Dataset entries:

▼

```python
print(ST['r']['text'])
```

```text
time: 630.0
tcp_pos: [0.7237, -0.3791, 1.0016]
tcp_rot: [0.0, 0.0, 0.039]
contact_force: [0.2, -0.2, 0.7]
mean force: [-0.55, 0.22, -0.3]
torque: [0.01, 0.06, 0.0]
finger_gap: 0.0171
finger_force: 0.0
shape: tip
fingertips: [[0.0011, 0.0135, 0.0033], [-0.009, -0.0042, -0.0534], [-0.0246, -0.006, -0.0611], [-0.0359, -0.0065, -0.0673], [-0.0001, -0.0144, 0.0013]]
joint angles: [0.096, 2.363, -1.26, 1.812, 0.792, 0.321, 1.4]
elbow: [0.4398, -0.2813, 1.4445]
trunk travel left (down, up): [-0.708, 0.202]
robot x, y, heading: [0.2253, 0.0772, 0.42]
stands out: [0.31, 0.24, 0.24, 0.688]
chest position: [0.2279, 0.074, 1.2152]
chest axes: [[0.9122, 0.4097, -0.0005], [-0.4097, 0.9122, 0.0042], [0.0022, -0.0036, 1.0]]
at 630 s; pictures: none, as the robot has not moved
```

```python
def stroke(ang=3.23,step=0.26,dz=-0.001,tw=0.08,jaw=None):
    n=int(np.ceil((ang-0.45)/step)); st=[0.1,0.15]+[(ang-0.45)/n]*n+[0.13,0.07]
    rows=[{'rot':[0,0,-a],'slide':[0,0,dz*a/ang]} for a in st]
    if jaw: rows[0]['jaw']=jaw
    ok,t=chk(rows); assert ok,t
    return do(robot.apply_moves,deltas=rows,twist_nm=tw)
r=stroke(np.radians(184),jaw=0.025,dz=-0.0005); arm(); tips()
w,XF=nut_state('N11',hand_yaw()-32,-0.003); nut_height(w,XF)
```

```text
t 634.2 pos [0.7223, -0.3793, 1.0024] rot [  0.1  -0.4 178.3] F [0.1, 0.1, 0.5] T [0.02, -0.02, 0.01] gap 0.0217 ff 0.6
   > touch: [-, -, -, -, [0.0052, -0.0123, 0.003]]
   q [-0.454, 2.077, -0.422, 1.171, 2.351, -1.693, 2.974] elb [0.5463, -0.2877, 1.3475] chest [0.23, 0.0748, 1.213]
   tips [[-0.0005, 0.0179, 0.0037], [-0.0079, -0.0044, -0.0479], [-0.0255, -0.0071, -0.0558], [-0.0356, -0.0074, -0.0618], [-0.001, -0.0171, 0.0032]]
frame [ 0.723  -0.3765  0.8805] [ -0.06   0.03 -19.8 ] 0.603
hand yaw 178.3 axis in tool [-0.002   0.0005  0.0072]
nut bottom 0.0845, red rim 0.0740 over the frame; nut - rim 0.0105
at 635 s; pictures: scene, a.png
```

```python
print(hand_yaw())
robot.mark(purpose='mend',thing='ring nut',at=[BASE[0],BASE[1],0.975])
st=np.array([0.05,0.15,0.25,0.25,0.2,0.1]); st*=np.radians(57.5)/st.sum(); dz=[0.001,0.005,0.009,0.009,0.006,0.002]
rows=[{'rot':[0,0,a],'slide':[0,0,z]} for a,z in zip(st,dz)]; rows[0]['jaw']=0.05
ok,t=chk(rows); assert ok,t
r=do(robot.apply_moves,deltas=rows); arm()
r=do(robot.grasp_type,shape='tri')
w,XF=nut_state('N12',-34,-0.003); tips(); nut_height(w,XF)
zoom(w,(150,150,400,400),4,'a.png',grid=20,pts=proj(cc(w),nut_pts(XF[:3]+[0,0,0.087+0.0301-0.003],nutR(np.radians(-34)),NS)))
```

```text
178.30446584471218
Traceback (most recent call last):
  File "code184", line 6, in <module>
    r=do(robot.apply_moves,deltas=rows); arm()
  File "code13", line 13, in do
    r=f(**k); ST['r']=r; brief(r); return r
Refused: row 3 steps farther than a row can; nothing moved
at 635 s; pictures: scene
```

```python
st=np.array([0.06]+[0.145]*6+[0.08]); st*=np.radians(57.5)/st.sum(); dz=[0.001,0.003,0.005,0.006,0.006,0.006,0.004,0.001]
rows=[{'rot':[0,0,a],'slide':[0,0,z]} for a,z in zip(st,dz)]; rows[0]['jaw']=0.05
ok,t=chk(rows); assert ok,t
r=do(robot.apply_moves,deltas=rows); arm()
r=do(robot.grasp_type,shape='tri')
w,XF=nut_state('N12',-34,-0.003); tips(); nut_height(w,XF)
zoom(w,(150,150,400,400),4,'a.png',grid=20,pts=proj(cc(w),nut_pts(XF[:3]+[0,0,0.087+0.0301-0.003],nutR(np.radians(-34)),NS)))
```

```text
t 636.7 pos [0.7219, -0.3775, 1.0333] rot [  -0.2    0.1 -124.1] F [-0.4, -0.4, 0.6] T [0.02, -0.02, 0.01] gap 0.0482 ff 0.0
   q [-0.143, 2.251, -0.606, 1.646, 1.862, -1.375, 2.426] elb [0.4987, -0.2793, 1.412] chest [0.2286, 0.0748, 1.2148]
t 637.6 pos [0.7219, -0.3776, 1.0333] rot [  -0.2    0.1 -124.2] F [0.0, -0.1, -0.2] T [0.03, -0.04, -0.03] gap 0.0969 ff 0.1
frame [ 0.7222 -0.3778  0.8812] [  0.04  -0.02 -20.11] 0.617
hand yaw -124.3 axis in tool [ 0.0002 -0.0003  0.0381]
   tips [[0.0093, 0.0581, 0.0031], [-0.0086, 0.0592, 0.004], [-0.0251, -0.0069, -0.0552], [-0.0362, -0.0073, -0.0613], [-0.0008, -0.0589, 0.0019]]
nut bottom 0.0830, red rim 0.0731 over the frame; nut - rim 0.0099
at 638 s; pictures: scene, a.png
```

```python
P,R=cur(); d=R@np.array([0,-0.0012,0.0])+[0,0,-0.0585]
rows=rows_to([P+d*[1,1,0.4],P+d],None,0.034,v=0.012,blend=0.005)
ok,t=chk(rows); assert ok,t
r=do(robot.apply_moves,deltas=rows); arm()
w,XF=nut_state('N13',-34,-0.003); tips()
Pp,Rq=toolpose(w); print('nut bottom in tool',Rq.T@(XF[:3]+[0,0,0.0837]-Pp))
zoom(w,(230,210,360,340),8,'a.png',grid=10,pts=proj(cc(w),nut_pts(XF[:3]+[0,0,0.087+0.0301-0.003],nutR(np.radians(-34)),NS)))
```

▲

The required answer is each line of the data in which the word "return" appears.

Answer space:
    return do(robot.apply_moves,deltas=rows,twist_nm=tw)
    r=f(**k); ST['r']=r; brief(r); return r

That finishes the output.